If God is personal, knowledge of Him must be a personal revelation. He can never be only propositional. . . .And the “Who” cannot be known except in Self-communication. Words, teaching, ideas, propositions, must become “the Word” –experience, fellowship — before revelation is complete. . . . Revelation is not simply recorded in a book; it is embodied in a Person /2/

To be sure, the Christian must remain sensitive to the Muslim’s misgivings that in the teaching of the Incarnation of God in Christ, the unity and sovereignty of God were compromised nevertheless. Cragg, on his part, expresses reservation at the propriety of translating the word shirk into the English word ‘association’. This, he considers as misleading.
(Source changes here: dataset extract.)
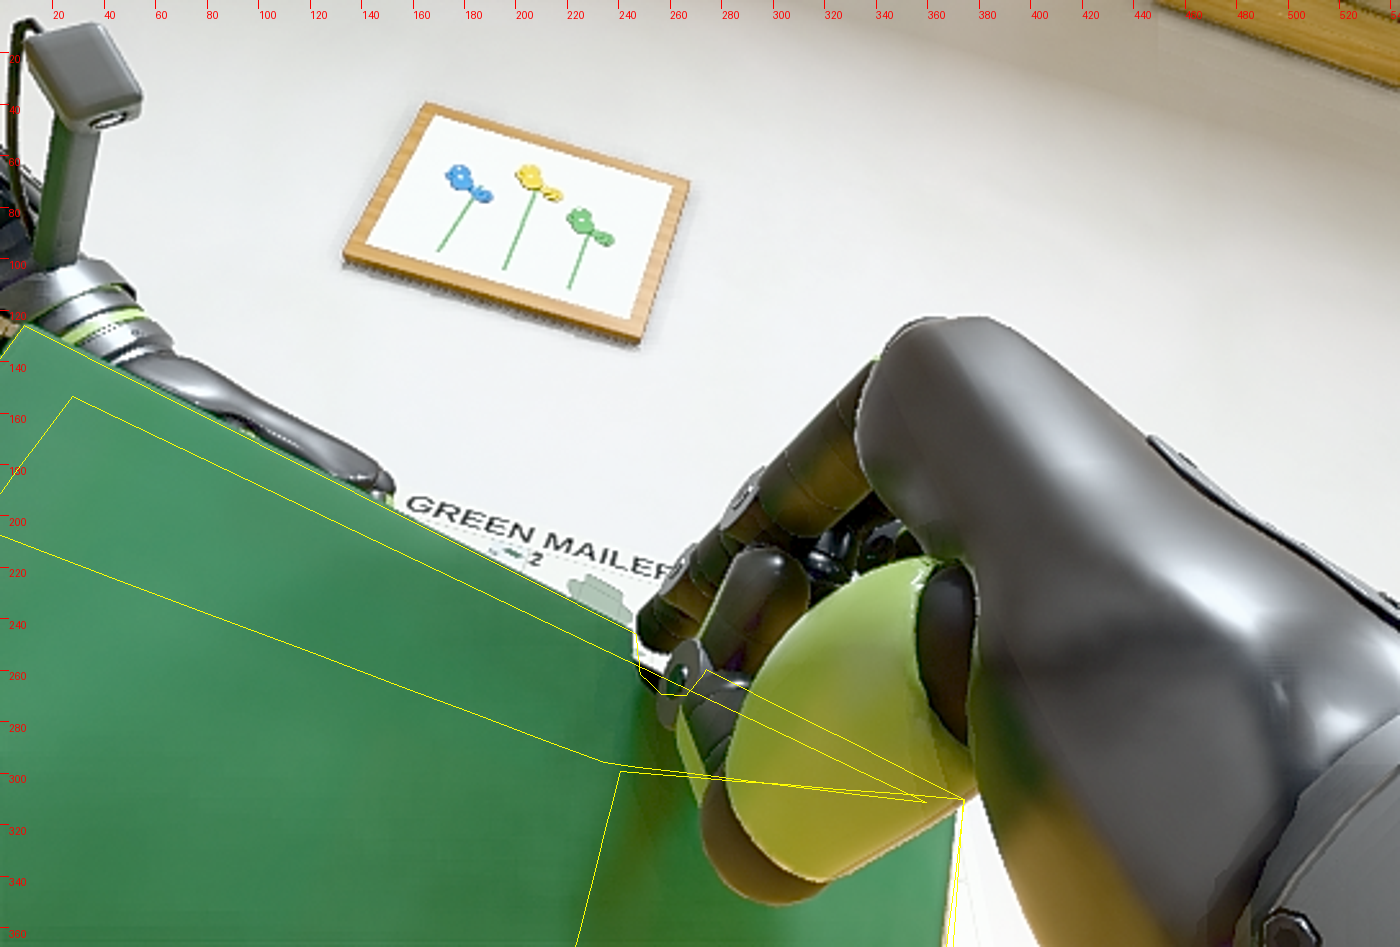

With his considerable competence in Arabic, he argues that the actual restriction is a “plural” worship, the alienating of what alone is divine to what is not, as idolatry in all its forms/3/

Divine revelation therefore includes creating relationships that need not be rejected on grounds of shirk. On the contrary, the divine-human relationship is a logical conclusion of divine rule over his creatures. Semitic religions point to a God who is vitally concerned with man. This concern flows from the Creator/creature relationship, which is further characterized by the giving of the law and revelation, guidance and reminder, command and submission. Does this Christian view of ‘God in Christ’ somehow unwarrantably and improperly ‘compromise’ God? Cragg answers that ‘God in Christ’ is consistent with the nature of God to rule, to respond and to care. We see parallels in Islamic language of ‘sending’ and ‘mission’ in the prophetic sense of risalah. That is to say, the Creator has a stake in the creature. Divine intervention in human affairs cannot compromise God since he is only exercising his authority over what he inherently owns. One may even push the argument further and affirm that “It was an act of divine benevolence God was obliged to perform. The concept of divine justice requires requital of evil, compensation for innocence, and what is salutary for man” /4/

Muslims rightly reject any attempt to ascribe ultimacy to anything outside of God. The Christian shares this insistence but goes further by insisting that such negation should be redemptive. In this regard, God’s sovereignty should include his ability to enact the drama of redemption within the flux of history. Otherwise God would remain in splendid isolation and irrelevant to humankind.

Notes

1. Kenneth Cragg, Jesus and the Muslim (George Allen Unwin, 1985), p. 200
2. Cragg, Call of the Minaret (Oxford UP, 1964), p. 290. Note 2nd ed, by Oneworld Pub., 2000.
3. Cragg, Jesus and the Muslim p.204.